T24 - Prof. Dr. Naci Görür, İstanbul depreminin 2011-2015 yılları arasında olacağı iddiasını doğru bulmadığını söyledi. Tarihten ziyade periyod vermenin doğru olacağını belirten Görür, “2029’a kadar bu iş biter” dedi.
Beklenen İstanbul depremi, Azeri bilimadamı Prof. Dr. Elçin Halilov’un tarih vermesiyle yeniden gündeme geldi.
İTÜ Maden Fakültesi Öğretim Üyesi Prof. Dr. Naci Görür, NTV muhabiri Özgür Yılmaz’ın konuyla ilgili sorularını yanıtladı.

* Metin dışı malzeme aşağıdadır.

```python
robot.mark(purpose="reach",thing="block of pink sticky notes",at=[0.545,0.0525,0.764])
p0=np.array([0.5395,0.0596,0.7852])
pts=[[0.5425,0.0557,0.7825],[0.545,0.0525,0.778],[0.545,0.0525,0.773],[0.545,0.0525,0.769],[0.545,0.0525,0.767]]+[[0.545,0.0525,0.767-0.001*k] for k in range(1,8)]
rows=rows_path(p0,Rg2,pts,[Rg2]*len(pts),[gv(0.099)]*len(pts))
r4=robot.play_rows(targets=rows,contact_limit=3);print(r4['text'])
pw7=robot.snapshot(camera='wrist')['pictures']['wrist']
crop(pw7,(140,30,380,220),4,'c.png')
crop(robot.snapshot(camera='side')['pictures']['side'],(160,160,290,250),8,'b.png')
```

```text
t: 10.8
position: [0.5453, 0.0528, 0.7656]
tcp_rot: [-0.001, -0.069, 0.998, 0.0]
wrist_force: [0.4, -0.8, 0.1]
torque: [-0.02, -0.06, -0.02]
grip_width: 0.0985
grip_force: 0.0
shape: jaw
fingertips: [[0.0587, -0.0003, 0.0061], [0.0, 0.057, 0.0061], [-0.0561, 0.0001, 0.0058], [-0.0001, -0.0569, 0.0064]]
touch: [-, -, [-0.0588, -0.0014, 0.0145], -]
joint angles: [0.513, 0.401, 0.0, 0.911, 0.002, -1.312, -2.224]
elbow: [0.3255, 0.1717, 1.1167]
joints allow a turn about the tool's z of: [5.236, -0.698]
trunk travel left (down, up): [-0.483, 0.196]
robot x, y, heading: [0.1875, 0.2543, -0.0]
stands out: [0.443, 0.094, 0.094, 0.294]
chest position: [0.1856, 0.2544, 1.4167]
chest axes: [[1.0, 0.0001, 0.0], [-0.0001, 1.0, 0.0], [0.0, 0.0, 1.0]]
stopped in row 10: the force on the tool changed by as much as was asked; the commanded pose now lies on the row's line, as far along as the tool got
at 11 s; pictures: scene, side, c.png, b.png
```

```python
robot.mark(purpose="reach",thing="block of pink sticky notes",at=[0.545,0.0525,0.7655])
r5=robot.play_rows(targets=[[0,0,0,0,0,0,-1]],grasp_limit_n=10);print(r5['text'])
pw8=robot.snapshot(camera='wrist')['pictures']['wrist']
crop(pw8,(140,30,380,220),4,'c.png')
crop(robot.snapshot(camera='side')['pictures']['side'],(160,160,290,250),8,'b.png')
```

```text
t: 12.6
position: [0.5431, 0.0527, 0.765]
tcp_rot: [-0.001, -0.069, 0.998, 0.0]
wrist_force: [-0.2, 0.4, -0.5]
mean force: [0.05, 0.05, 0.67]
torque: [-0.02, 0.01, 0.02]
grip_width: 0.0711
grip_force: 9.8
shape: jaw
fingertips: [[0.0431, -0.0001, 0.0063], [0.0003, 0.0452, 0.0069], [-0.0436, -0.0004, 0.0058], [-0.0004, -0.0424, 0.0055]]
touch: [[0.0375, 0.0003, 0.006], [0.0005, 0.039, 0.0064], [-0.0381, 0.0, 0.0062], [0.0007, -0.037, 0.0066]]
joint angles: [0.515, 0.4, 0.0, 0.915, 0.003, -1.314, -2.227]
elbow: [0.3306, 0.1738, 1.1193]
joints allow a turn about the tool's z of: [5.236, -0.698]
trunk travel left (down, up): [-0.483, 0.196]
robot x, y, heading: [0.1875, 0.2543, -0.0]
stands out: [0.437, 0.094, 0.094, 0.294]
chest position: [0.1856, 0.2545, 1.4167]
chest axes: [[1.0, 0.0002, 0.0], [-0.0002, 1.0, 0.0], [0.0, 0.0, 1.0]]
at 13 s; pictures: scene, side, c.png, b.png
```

Prof. Dr. Naci Görür, şunları söyledi:
“İTÜ olarak Marmara Bölgesi’nde bütün fay araştırmalarını deniz altında yapan ekibiz. Marmara’nın haritasını, faylarını, hangi fayın ne büyüklükte deprem üreteceğini, şu anda en tehlikeli fay kolunun hangisi olduğunu, bu kırıldığında ne büyüklükte bir deprem olacağını bilimsel olarak ortaya koyduk.
Gelinen son nokta deniz altında gözlem istasyon ağı kurulması gerektiğiydi. Avrupa Birliği bunu kurmak istiyor, biz de bu projede olmak istedik. Proje hazırladık, hükümet ve yetkililere başvurduk, görüştük. Malesef olumlu bir destek alamadık. Ne evet ne de hayır yanıtı almadık. AB’ye başvurduk, onun yanıtını bekilyoruz.
Azeri bilimadamı Prof. Dr. Elçin Halilov’un 2013, 2014 ve 2015 laflarının dışında söylenen şeyler aşağı yukarı aynı. 1999 depreminin Marmara’nın altındaki fayları tetiklediğini, bölgenin tehdit altına girdiğini söyledik. Dolayısıyla Marmara’da en az 7,2 büyüklüğünde bir deprem bekliyoruz. O depremin de, büyük bir ihitmalle Orta Marmara Çukuru ile Adalar arasındaki kolda gerçekleşmesini bekliyoruz. Bugüne kadar herhangi bir şey değişmedi, bilimsel bulgular bunu gösteriyor.
Deprem için 2014 ve 2015 tarihleri verilmesi doğru değil. Bunun bilimsel tarafı da yok. En doğru yaklaşım periyod vermektir. 1999’dan sonra 30 sene içerisinde -artı eksi 10 sene içinde- deprem olacağı söylendi. Bu da doğru bir yaklaşımdır. Biz Marmara’da büyük bir deprem bekliyoruz. 2029-2030’a kadar bu iş her an olup bitecektir. Deprem olma olasılığı yüzde 60’lardan yüksektir. Zamana takılmamak gerekiyor.
İstanbul gibi dünyanın bir kültür ve tarihi bir kentinin bu yapı stoku, bu ilgisizlik ve vurdumduymazlıkla beklenen büyük afetten nasıl çıkacağı üzerinde konuşmak lazım.
Benim kanaatime göre, kentsel dönüşüm çalışmalarının altında gerçekten deprem yok. Burada çeşitli rant ve bir takım yapısal değerler sözkonusu. Çünkü eğer ön plana deprem alınmış olsaydı, deprem çalışmaları bu hızda ve mantaliteyle yapılmazdı. Bence olay daha farklı bir mekanizmayla yürütülüyor.
İstanbul büyük ölçüde depreme hazır değil. Bir şeyler yapıldı ama bu yapılanlar yapılması gerekenlerin yanında nitelik olarak son derece sınırlı ve yapılma zamanı da kaplumbağa hızında diyebiliriz.
İstanbul’da beklediğimiz deprem olduğu takdirde, bu yapı stokuyla ben neler olacağını düşünmek dahi istemiyorum.”